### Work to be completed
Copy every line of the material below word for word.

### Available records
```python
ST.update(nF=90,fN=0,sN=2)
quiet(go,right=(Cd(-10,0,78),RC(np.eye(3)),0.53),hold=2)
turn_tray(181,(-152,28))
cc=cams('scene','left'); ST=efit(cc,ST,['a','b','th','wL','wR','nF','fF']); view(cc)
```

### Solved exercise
```python
ST.update(nF=90,fN=0,sN=2)
quiet(go,right=(Cd(-10,0,78),RC(np.eye(3)),0.53),hold=2)
turn_tray(181,(-152,28))
cc=cams('scene','left'); ST=efit(cc,ST,['a','b','th','wL','wR','nF','fF']); view(cc)
```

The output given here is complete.